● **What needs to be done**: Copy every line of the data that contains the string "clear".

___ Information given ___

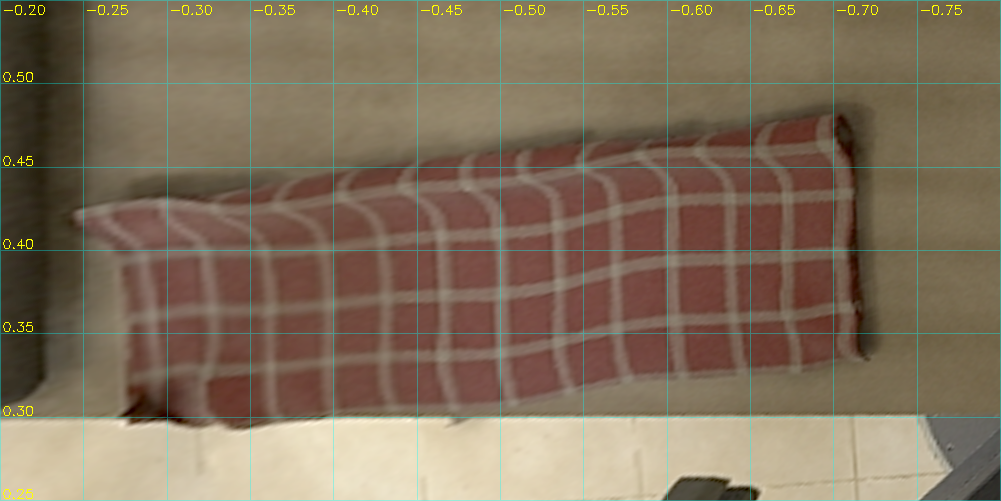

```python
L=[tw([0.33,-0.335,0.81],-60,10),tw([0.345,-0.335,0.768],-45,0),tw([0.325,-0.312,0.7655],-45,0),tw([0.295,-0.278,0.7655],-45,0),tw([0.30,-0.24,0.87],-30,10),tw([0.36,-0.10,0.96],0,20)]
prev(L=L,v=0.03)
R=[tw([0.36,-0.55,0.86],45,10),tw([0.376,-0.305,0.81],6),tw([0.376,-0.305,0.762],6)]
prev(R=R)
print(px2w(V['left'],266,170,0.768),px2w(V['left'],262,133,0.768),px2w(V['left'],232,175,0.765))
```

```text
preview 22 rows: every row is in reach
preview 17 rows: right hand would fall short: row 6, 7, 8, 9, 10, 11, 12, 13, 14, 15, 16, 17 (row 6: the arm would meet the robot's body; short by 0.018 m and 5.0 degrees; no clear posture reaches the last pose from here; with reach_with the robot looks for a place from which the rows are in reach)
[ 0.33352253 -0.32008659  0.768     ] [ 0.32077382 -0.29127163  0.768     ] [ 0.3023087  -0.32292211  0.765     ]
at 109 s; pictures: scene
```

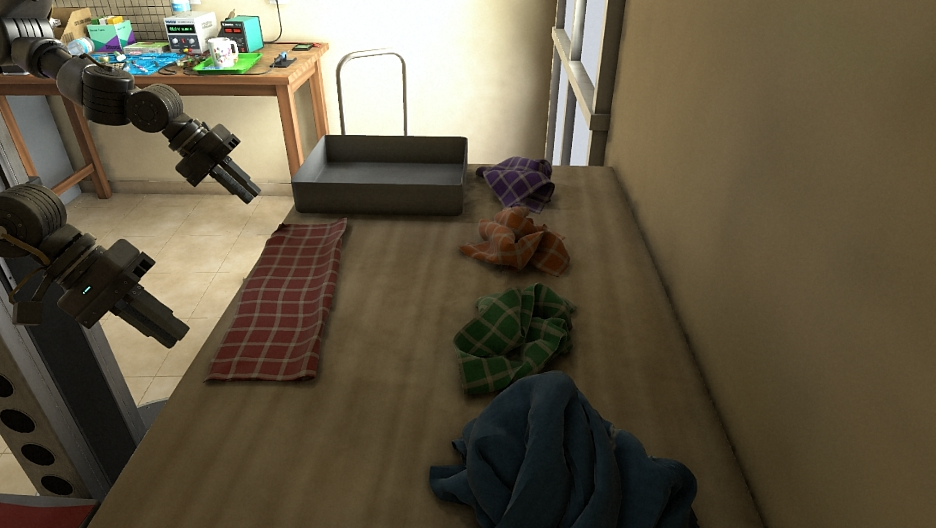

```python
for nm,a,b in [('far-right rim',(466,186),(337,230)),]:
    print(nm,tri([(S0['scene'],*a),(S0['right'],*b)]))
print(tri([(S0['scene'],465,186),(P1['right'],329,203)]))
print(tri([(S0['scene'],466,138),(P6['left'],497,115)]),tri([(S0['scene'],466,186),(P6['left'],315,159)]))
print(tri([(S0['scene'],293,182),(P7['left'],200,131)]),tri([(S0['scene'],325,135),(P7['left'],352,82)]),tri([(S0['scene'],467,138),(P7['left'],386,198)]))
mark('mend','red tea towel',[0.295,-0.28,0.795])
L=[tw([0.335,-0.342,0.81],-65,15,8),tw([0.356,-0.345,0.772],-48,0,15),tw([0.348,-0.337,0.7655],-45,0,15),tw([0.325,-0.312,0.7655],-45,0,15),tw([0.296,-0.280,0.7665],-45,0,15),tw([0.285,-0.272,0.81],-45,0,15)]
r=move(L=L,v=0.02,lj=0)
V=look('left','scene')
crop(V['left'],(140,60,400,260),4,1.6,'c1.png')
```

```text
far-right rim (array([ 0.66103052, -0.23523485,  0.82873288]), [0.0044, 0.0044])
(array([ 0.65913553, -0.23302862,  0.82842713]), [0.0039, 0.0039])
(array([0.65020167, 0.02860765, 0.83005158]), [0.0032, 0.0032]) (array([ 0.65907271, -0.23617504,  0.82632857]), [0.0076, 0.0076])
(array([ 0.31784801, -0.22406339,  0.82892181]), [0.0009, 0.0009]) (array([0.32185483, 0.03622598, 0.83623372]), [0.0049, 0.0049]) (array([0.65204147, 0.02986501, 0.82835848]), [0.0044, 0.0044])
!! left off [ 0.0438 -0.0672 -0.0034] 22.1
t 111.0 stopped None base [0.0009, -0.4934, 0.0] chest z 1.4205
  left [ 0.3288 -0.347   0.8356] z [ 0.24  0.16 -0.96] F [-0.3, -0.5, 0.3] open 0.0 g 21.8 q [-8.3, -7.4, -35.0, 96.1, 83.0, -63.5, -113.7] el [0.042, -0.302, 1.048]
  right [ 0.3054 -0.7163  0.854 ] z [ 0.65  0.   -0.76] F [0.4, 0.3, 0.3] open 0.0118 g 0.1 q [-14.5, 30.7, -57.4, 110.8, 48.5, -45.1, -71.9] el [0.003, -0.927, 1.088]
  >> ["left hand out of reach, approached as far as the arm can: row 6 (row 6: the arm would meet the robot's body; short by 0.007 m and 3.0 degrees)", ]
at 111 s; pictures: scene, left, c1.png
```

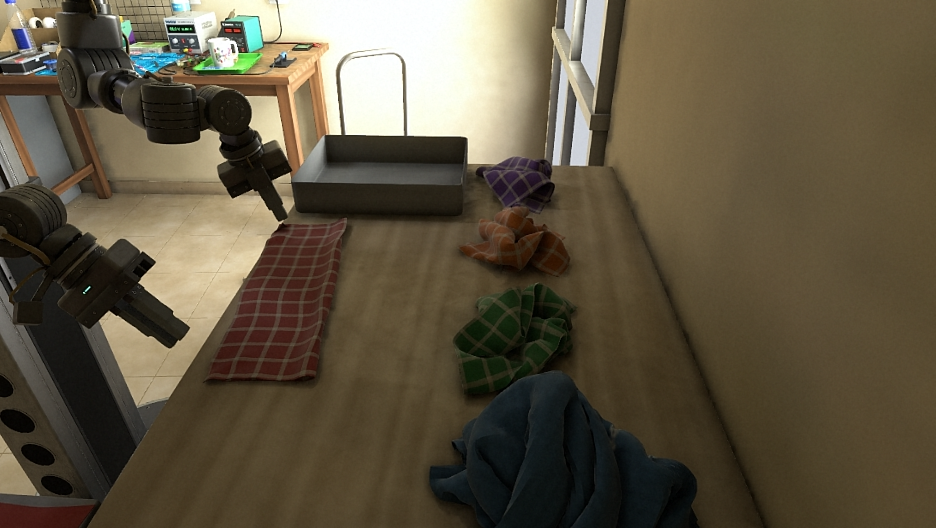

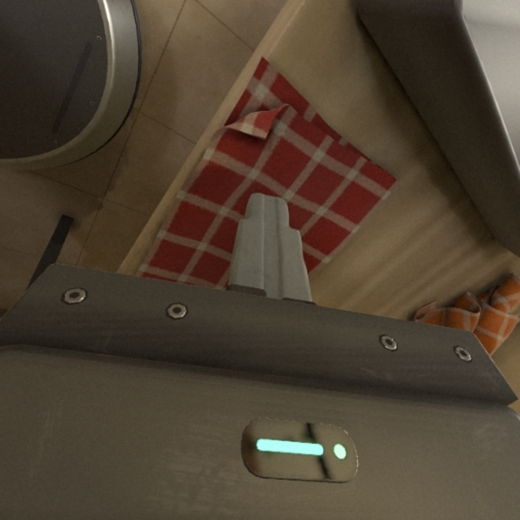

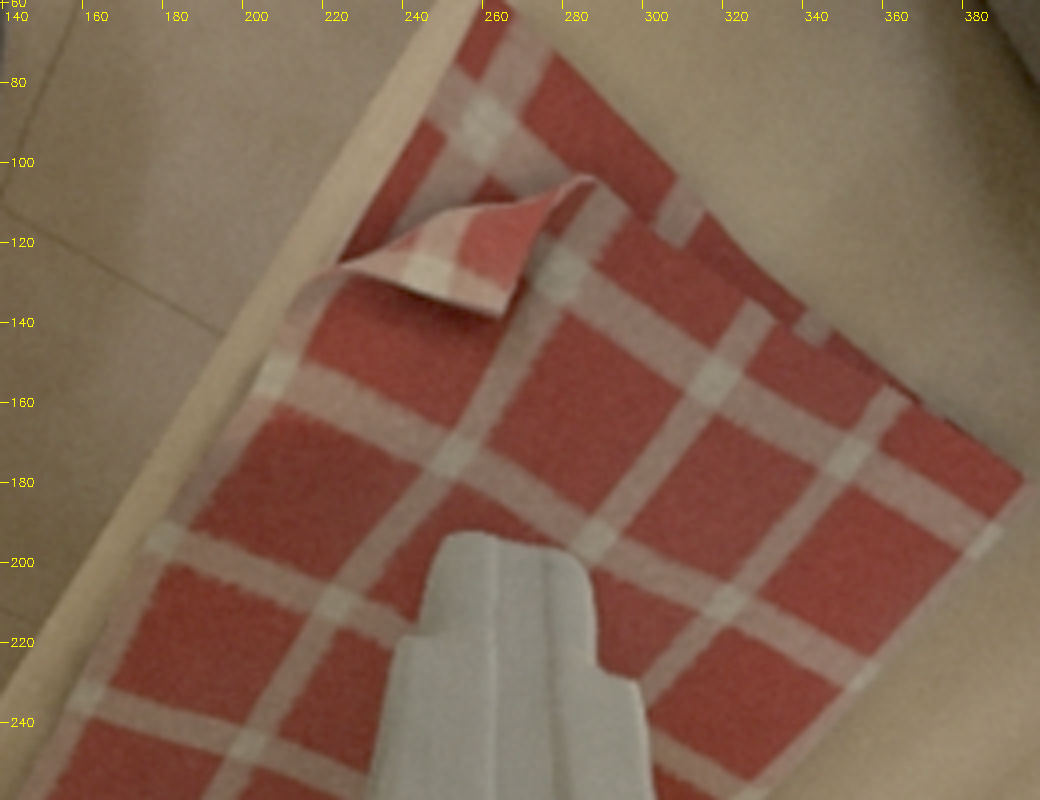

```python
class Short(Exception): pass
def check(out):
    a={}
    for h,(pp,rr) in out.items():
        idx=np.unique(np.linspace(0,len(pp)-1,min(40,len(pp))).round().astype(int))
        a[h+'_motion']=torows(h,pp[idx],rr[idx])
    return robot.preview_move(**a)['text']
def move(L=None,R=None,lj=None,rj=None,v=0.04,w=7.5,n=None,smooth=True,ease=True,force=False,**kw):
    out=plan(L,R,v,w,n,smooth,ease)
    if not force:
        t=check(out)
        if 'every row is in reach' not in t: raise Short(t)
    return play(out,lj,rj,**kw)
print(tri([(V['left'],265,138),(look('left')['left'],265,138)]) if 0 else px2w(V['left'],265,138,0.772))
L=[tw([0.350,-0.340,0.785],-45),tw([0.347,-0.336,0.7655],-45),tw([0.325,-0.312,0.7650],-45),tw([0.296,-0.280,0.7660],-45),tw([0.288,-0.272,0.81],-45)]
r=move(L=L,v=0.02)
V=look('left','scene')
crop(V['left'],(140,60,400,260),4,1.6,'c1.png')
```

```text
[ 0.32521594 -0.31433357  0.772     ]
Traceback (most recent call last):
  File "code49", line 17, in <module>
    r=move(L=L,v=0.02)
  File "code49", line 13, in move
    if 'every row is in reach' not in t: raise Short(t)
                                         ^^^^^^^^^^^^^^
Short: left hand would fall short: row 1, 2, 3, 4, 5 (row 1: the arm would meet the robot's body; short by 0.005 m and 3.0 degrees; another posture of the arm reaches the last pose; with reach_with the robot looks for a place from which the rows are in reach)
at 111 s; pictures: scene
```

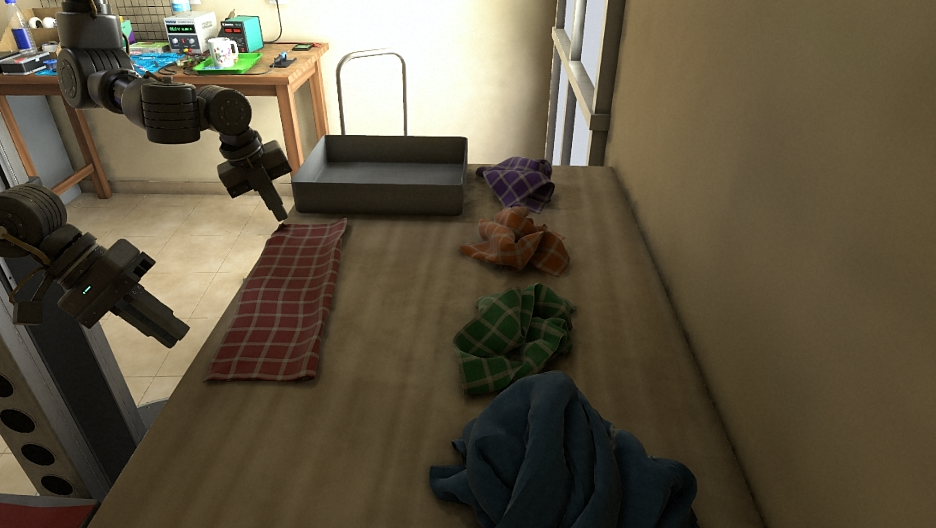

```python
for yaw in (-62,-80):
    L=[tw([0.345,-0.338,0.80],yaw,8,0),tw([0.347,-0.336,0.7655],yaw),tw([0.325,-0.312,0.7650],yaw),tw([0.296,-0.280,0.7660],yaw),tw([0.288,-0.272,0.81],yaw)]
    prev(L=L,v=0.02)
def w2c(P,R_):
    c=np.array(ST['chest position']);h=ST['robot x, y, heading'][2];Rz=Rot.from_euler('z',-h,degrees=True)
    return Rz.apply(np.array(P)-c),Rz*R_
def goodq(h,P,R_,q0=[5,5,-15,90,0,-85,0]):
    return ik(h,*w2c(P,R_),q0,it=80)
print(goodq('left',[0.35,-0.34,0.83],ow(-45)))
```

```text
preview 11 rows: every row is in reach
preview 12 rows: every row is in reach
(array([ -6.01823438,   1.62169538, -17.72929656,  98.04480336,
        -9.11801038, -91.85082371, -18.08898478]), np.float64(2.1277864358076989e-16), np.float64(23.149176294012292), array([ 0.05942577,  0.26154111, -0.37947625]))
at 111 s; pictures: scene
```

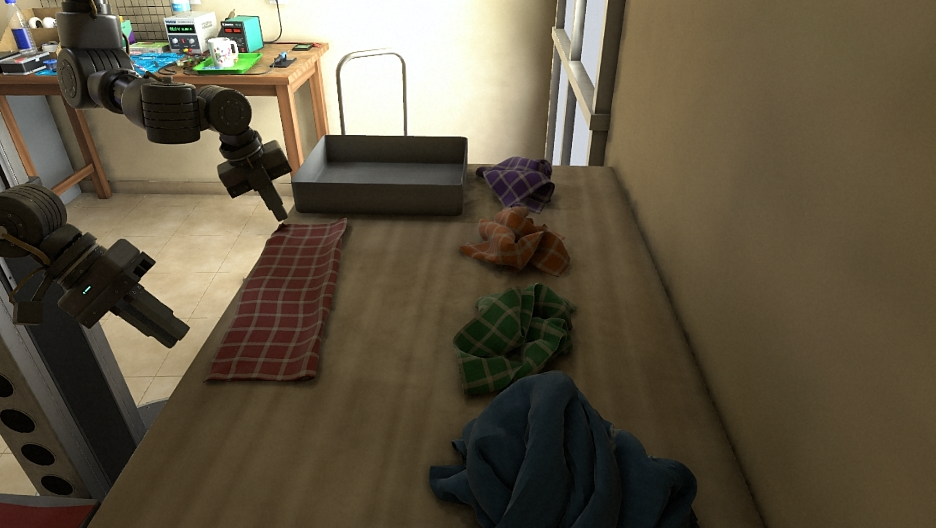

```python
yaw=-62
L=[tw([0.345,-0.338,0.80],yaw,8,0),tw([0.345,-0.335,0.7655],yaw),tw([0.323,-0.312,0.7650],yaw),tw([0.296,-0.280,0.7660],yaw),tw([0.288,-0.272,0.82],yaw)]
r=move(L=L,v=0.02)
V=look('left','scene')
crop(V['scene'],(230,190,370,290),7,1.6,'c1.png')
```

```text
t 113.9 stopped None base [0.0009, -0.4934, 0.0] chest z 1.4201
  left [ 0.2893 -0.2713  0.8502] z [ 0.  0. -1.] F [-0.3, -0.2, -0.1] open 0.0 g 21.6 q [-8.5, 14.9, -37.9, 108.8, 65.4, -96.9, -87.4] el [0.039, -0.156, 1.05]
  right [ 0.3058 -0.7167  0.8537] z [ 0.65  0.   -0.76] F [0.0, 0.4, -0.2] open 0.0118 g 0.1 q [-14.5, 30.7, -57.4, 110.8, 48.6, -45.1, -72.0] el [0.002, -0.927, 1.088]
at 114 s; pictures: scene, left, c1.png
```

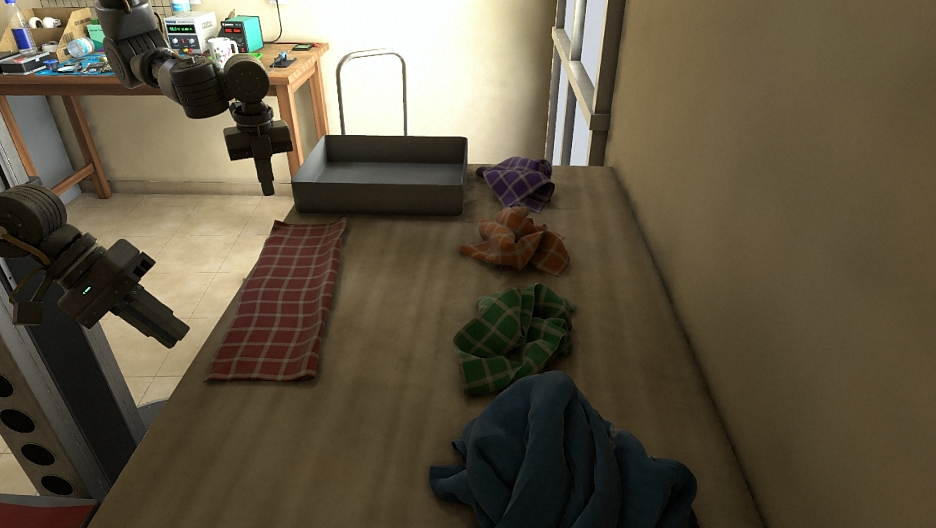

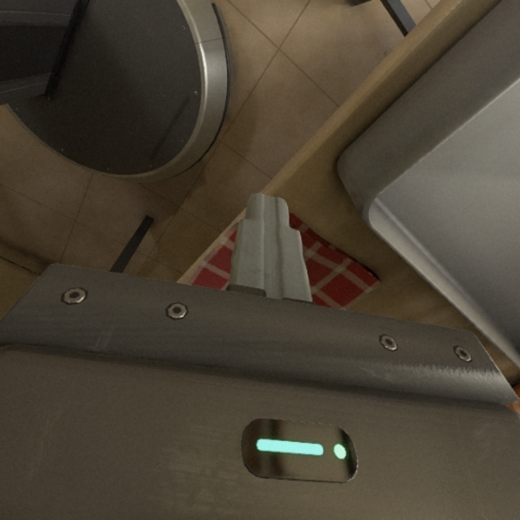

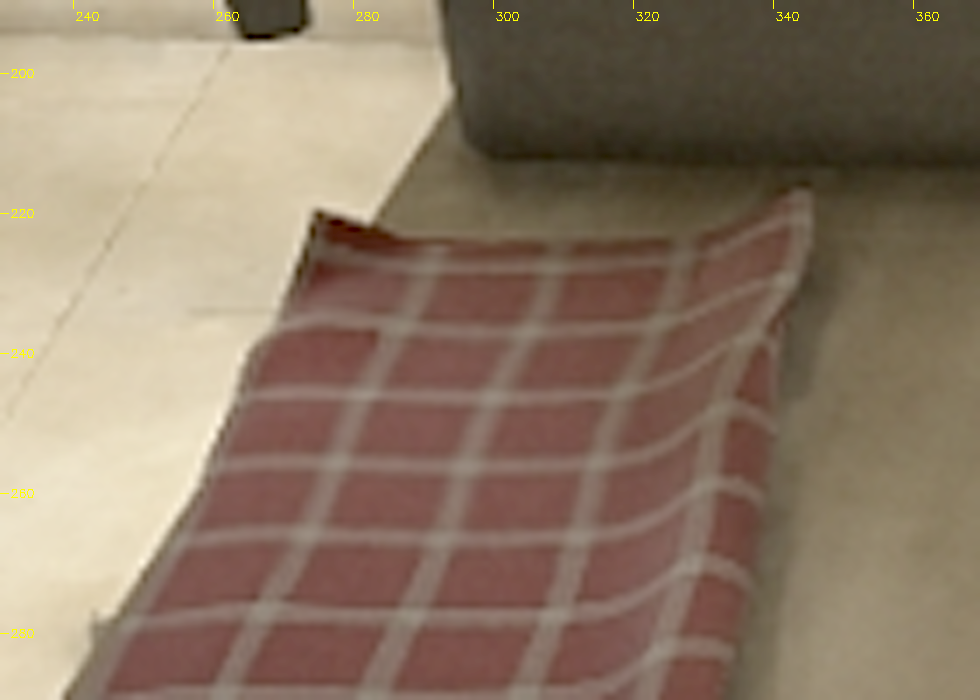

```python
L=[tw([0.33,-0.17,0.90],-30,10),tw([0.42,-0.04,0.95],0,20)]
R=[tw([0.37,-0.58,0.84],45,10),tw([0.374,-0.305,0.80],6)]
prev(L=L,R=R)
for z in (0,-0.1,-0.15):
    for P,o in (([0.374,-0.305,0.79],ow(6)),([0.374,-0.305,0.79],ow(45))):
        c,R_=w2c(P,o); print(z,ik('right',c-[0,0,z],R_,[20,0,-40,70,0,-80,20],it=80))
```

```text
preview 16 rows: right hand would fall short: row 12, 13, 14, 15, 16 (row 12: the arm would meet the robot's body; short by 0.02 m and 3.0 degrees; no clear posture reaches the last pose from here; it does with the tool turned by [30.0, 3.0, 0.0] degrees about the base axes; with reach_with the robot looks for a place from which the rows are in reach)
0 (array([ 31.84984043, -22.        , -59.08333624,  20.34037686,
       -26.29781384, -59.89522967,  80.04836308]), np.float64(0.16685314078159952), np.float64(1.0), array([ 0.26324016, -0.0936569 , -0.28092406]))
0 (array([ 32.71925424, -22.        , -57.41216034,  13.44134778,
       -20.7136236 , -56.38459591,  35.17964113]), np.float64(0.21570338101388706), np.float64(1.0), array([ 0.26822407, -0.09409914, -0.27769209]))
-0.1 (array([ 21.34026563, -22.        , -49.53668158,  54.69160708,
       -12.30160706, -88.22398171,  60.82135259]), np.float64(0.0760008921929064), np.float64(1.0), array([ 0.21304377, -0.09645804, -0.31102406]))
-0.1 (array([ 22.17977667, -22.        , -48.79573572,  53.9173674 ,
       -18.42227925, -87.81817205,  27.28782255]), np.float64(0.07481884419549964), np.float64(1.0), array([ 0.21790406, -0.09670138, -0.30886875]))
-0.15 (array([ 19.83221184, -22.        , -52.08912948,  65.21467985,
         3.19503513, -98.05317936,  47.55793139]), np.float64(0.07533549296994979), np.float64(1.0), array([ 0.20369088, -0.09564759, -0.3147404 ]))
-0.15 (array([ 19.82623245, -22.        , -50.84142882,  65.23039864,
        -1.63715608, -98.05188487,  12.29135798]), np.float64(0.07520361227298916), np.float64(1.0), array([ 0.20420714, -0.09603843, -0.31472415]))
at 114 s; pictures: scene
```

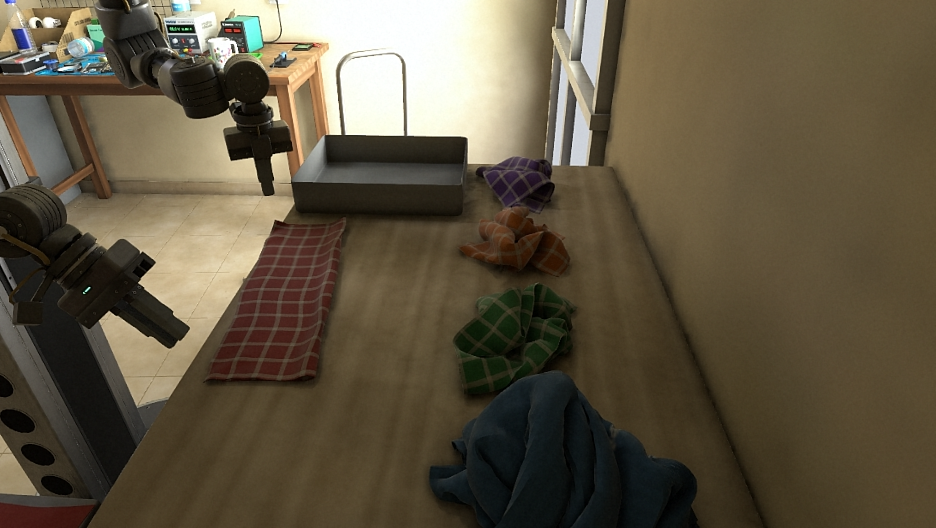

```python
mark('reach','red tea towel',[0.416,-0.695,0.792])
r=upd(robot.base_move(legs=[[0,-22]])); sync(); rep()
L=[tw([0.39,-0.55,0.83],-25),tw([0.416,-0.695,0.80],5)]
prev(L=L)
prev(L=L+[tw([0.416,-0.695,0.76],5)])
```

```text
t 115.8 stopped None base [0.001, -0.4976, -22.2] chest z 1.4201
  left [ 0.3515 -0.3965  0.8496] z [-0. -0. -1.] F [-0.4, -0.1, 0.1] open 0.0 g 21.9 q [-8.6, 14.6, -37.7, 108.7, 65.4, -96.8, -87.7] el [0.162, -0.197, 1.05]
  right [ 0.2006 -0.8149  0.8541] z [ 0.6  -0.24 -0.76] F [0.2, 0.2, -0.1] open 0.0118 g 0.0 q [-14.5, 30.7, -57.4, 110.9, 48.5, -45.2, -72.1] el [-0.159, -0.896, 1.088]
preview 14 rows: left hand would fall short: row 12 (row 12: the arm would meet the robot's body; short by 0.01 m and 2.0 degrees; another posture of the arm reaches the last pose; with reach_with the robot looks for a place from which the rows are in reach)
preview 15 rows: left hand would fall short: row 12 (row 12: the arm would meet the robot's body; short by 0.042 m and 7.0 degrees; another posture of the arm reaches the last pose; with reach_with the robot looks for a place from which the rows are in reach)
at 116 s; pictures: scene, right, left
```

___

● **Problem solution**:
preview 17 rows: right hand would fall short: row 6, 7, 8, 9, 10, 11, 12, 13, 14, 15, 16, 17 (row 6: the arm would meet the robot's body; short by 0.018 m and 5.0 degrees; no clear posture reaches the last pose from here; with reach_with the robot looks for a place from which the rows are in reach)
preview 16 rows: right hand would fall short: row 12, 13, 14, 15, 16 (row 12: the arm would meet the robot's body; short by 0.02 m and 3.0 degrees; no clear posture reaches the last pose from here; it does with the tool turned by [30.0, 3.0, 0.0] degrees about the base axes; with reach_with the robot looks for a place from which the rows are in reach)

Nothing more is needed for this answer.